5 at 5: Netherlands crushes Spain in historic World Cup match

Also: Ontario voter turnout is up, Joe Fontana guilty and other top stories

Netherlands' Arjen Robben, top right, celebrates after teammate  Stefan de Vrij scored his side's third goal during the second half of the group B World Cup soccer match between Spain and the Netherlands at the Arena Ponte Nova in Salvador, Brazil, Friday, June 13, 2014.  (AP Photo/Natacha Pisarenko)

Netherlands’ Arjen Robben, top right, celebrates after teammate Stefan de Vrij scored his side’s third goal during the second half of the group B World Cup soccer match between Spain and the Netherlands in Brazil on Friday, June 13, 2014. (Natacha Pisarenko/AP)

Here are five of the top stories making headlines this afternoon.

Netherlands crushes Spain in historic World Cup match. The most-anticipated game on the second day of World Cup action was between Spain and the Netherlands, teams that faced off during the 2010 finals, which saw Spain come out victorious. Never in the World Cup’s history have the top two teams from the previous competition played one another in their opening match. The Dutch were obviously ready for the rematch, and dominated the Spanish, taking the game 5-1 by the end of the second half.

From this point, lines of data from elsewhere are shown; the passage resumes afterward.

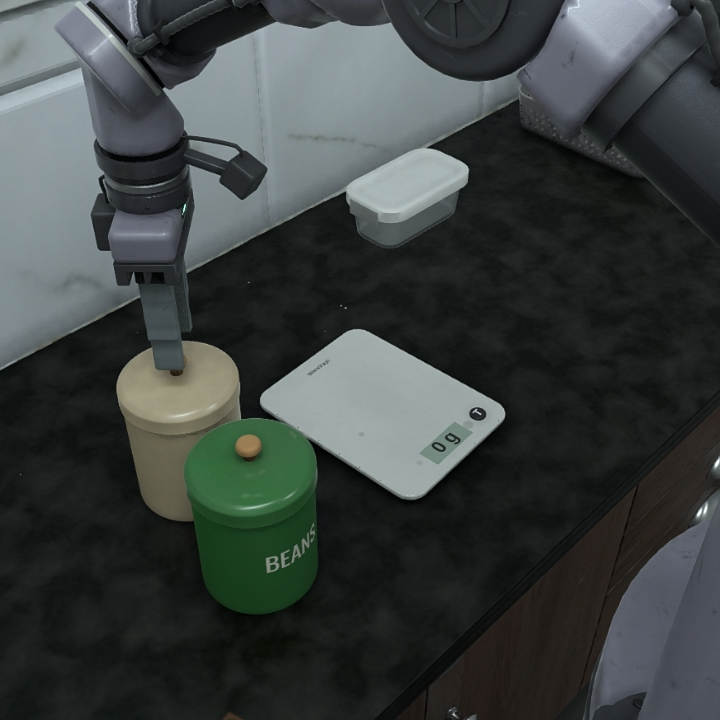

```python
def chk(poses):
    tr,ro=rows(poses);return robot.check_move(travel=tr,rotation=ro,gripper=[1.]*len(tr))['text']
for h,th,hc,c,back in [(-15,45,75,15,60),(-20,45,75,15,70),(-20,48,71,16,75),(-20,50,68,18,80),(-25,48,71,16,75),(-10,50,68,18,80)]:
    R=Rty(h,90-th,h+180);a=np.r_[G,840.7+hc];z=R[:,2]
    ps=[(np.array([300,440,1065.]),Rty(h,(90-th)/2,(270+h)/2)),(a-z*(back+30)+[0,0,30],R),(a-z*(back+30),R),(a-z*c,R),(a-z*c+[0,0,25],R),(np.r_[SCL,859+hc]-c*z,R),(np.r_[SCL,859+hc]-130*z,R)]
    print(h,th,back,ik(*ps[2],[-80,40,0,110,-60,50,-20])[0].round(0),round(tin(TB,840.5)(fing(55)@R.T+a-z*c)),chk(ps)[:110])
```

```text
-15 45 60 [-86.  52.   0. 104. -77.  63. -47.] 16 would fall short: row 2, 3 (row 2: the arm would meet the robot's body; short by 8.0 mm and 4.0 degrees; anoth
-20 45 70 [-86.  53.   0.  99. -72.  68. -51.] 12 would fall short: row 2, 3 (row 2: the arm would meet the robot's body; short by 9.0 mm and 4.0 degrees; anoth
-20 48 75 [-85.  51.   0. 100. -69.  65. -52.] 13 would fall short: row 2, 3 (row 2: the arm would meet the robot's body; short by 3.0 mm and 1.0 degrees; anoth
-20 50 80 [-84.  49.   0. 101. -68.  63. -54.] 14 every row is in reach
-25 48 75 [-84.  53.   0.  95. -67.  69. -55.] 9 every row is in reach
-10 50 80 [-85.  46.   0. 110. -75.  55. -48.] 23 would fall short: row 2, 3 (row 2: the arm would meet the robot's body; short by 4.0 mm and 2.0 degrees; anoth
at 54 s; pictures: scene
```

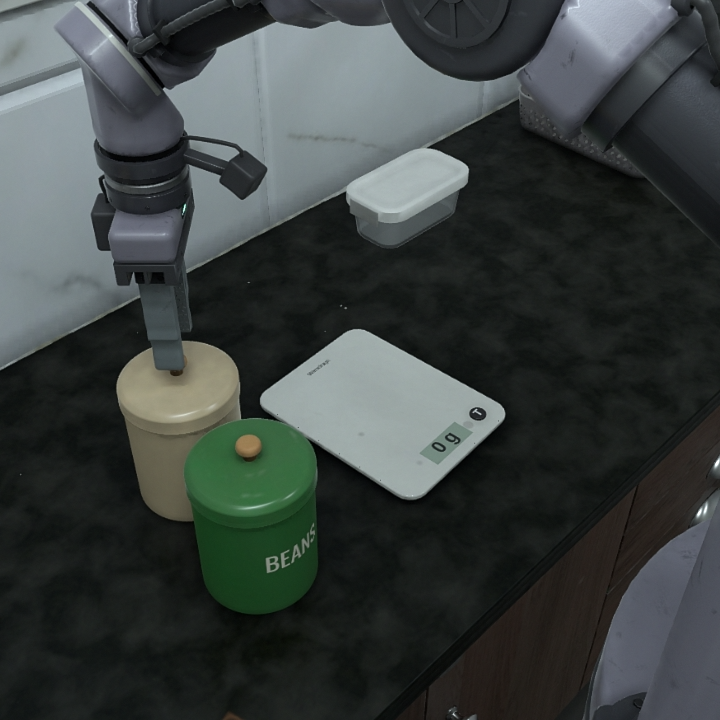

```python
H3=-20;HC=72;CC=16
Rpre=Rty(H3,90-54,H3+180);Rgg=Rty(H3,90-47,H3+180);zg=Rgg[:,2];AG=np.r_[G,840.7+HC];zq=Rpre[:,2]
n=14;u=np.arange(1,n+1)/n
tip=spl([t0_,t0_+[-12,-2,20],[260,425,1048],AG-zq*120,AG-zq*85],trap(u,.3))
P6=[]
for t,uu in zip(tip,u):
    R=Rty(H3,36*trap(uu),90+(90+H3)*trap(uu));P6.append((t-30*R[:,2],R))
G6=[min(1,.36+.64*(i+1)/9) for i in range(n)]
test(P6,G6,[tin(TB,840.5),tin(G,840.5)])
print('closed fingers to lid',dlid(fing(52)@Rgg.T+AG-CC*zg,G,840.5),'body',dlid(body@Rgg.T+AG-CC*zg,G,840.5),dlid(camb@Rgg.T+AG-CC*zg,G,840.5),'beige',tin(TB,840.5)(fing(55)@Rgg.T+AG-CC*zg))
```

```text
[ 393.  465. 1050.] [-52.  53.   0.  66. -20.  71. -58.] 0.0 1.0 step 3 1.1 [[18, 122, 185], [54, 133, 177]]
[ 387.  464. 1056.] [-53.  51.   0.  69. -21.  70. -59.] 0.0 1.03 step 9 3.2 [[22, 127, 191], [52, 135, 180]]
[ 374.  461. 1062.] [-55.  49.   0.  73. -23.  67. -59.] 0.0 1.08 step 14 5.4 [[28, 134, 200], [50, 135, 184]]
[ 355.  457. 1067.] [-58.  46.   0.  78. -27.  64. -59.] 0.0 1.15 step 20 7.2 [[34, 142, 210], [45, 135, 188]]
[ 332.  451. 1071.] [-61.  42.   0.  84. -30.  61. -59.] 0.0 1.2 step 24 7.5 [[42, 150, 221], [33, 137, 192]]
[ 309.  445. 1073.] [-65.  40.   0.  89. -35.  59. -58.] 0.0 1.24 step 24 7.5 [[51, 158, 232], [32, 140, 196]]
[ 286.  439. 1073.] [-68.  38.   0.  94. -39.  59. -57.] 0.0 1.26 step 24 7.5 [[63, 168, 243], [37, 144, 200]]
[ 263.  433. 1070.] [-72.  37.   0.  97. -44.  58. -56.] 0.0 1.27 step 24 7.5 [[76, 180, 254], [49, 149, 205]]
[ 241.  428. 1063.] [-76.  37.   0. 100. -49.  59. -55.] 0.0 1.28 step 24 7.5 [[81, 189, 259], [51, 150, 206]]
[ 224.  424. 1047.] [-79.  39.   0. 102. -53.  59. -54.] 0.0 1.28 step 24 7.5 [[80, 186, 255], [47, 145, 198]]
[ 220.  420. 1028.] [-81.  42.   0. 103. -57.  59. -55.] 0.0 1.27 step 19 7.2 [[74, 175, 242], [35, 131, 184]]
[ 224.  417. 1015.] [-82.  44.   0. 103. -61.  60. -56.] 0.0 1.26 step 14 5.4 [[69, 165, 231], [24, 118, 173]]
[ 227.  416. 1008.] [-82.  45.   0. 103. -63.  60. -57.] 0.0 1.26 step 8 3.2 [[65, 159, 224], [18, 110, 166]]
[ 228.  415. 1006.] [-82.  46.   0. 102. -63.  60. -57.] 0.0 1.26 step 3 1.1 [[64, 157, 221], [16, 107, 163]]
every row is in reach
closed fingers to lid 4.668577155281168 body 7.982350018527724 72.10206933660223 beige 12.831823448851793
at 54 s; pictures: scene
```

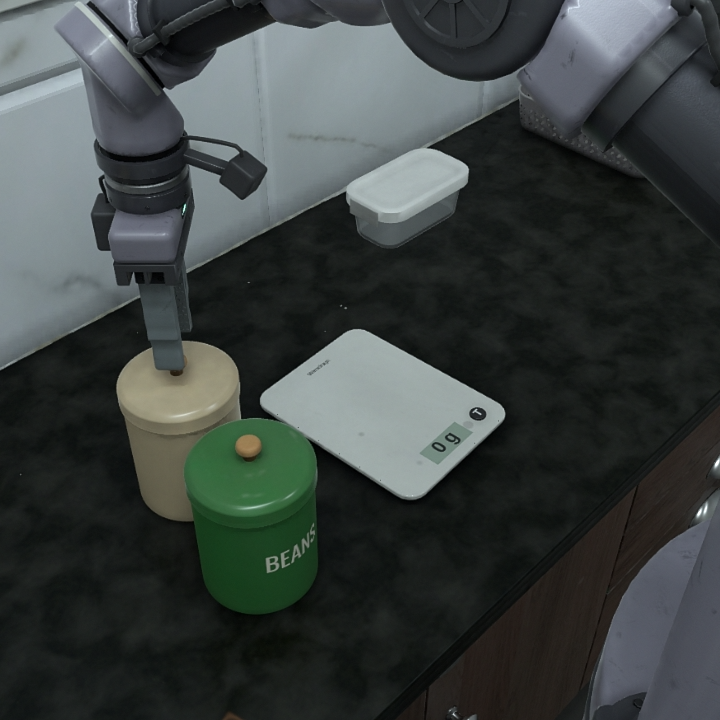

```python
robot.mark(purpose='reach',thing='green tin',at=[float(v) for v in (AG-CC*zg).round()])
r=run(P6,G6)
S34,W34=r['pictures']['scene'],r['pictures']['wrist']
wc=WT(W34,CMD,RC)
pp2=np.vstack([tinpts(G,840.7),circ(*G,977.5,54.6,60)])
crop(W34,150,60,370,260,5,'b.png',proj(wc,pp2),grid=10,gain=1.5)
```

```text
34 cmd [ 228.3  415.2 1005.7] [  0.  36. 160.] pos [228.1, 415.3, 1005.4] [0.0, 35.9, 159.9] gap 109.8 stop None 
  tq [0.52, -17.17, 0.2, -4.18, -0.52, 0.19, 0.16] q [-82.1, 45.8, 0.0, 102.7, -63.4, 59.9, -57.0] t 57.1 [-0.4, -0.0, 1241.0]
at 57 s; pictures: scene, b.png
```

Ontario voter turnout was up. Many a prediction was proven wrong today, when Elections Ontario reported that voter turnout in yesterday’s election was 52.1 per cent, an uptick from the all-time low of 48.2 per cent in 2011. And the voters who did come out had a clear message to deliver, giving Liberal Premier Kathleen Wynne a clear majority, despite a host of scandals left behind by her predecessor, Dalton McGuinty. Perhaps the voter boost can be explained by all the public-sector employees and their families who were scared off by PC leader Tim Hudak’s promise to drastically cut the number of government jobs.

London, Ont. Mayor Joe Fontana guilty of fraud. Fontana is “very surprised, shocked, devastated” to find that he did, indeed, commit fraud when he used a government cheque to pay for part of his son’s wedding reception in 2005 and then altered a document to read “reception” instead of “wedding.” The verdict in Fontana’s trial came down today, finding him guilty of fraud, forgery and breach of trust by a public official for the crime, which he committed while he was a Liberal MP. Fontana has refused to step down as London mayor during the trial, despite pressure to do so. Sentencing arguments are scheduled for July 15. His punishment could be anything from a discharge to jail time. Fontana has not said if he will appeal.

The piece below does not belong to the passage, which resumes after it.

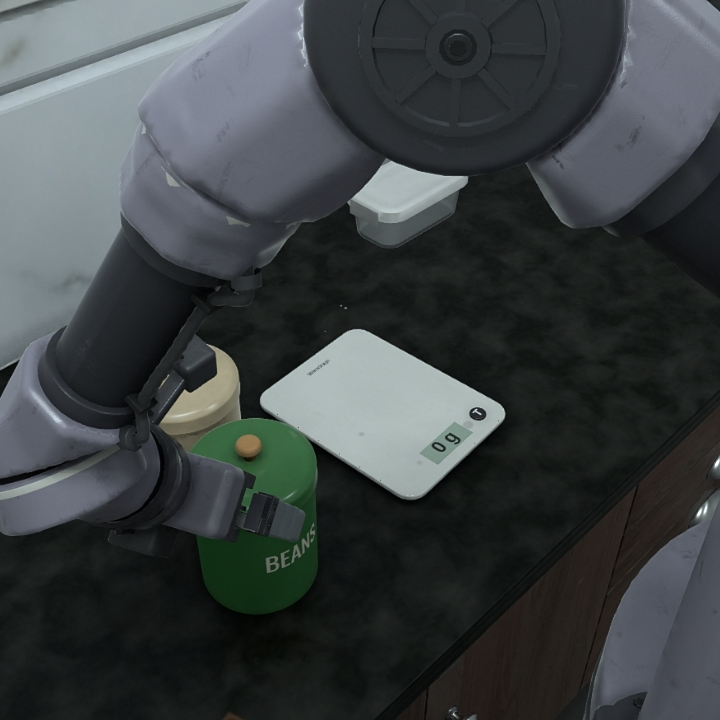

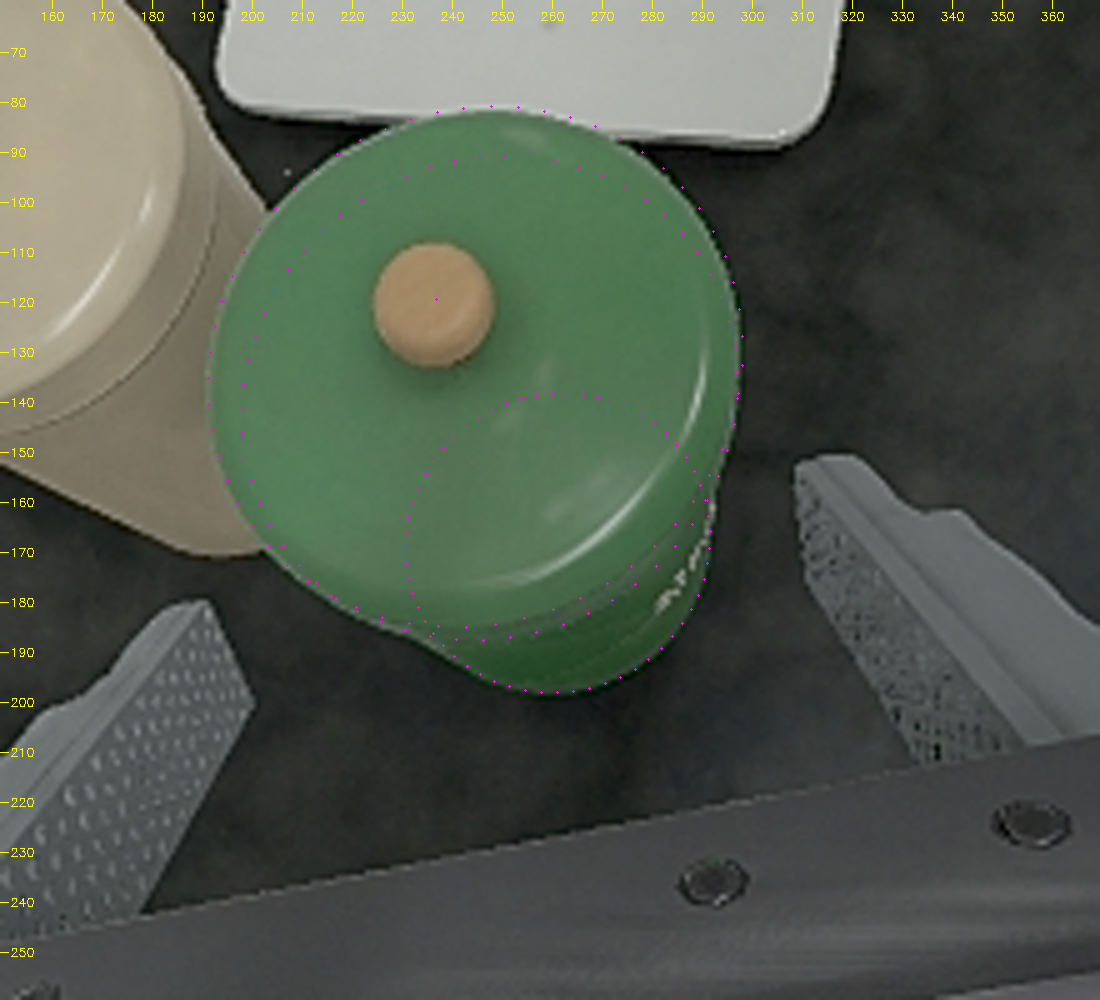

Barack Obama won’t send ground troops to Iraq. As the conflict in Iraq slips closer to something that could be classified as a civil war, the U.S. President ruled out the possibility of sending ground troops to the country. However, other options are on the table, making air strikes seem like a possibility. The country has become increasingly unstable as the conflict from neighbouring Syria spills over. Yesterday, a radical jihadist group associated with the Syrian war took two cities near Baghdad and appeared to be approaching the capital. The most senior Shiite cleric in Iraq on Friday encouraged followers to take up arms to defend themselves against Sunni extremism. Maclean’s contributor Adnan R. Khan has more on the deteriorating situation in Iraq.

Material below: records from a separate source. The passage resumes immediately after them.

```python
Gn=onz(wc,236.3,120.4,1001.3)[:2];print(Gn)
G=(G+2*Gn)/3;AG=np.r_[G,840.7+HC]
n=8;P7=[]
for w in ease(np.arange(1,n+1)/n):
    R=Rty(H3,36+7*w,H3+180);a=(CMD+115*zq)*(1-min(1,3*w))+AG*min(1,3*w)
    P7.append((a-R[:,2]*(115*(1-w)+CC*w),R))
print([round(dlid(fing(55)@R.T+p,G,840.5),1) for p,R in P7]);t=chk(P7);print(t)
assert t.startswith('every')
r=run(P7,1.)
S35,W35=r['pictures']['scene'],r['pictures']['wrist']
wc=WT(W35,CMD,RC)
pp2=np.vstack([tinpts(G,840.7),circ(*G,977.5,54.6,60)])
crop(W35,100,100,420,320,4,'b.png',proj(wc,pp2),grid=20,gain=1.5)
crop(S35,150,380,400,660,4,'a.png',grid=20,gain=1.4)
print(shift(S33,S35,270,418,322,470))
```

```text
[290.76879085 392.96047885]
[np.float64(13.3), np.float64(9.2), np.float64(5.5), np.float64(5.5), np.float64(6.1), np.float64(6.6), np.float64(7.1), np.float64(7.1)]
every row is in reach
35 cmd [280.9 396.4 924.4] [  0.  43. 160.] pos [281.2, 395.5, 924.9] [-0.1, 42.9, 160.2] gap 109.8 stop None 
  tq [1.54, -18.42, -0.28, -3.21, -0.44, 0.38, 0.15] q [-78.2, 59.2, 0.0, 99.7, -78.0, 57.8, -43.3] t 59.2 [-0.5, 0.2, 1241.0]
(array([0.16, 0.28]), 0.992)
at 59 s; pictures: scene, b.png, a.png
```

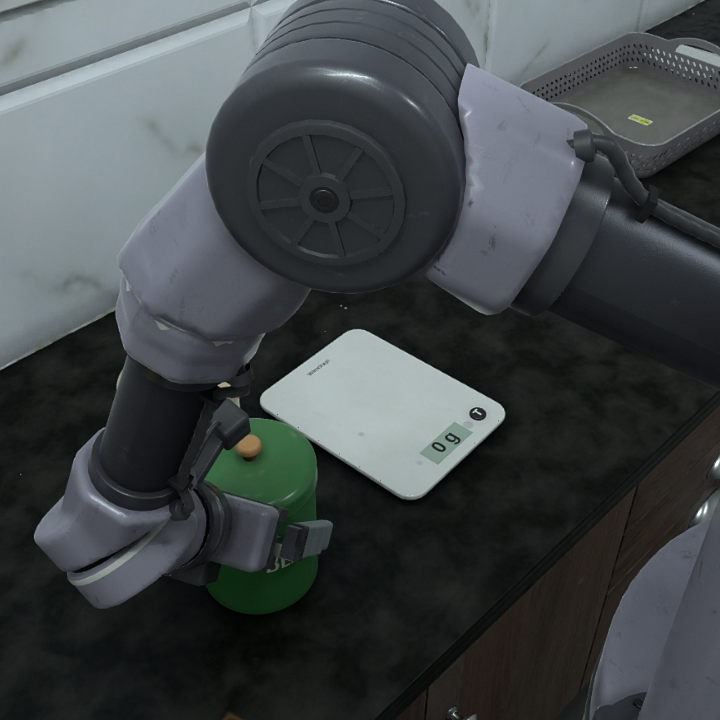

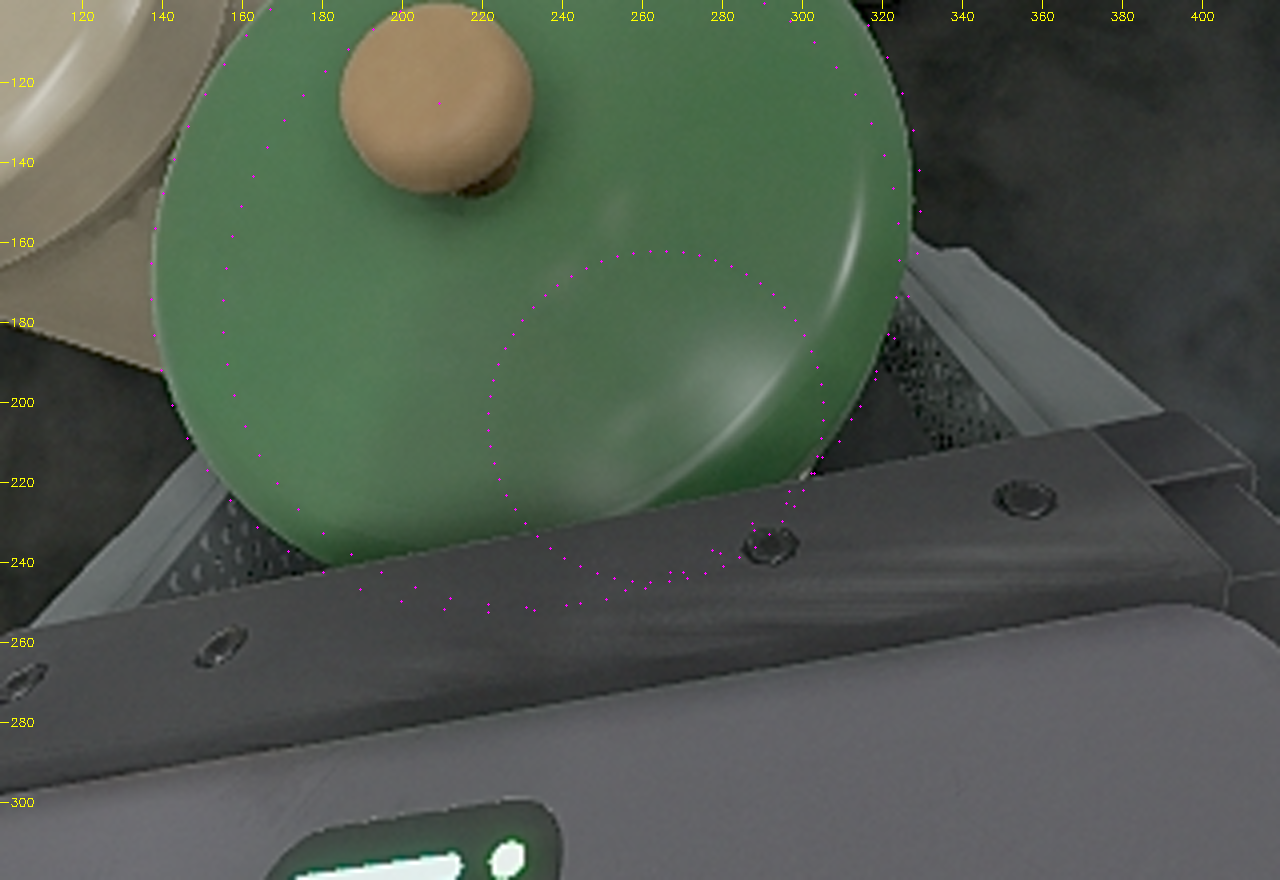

Conservative cyber-bully bill suffers setback. The Conservatives will likely have to send parts of their proposed cyber-bullying bill back to the drawing board after the Supreme Court ruled Friday that police do need to get a warrant to access information from Internet service providers. The 8-0 ruling came after a Saskatchewan man appealed child pornography charges. Police had arrested and charged the man after getting information through his service provider without a warrant. This decision means parts of Bill C-13 are likely unconstitutional, as it encourages Internet service providers to give information to police without a warrant.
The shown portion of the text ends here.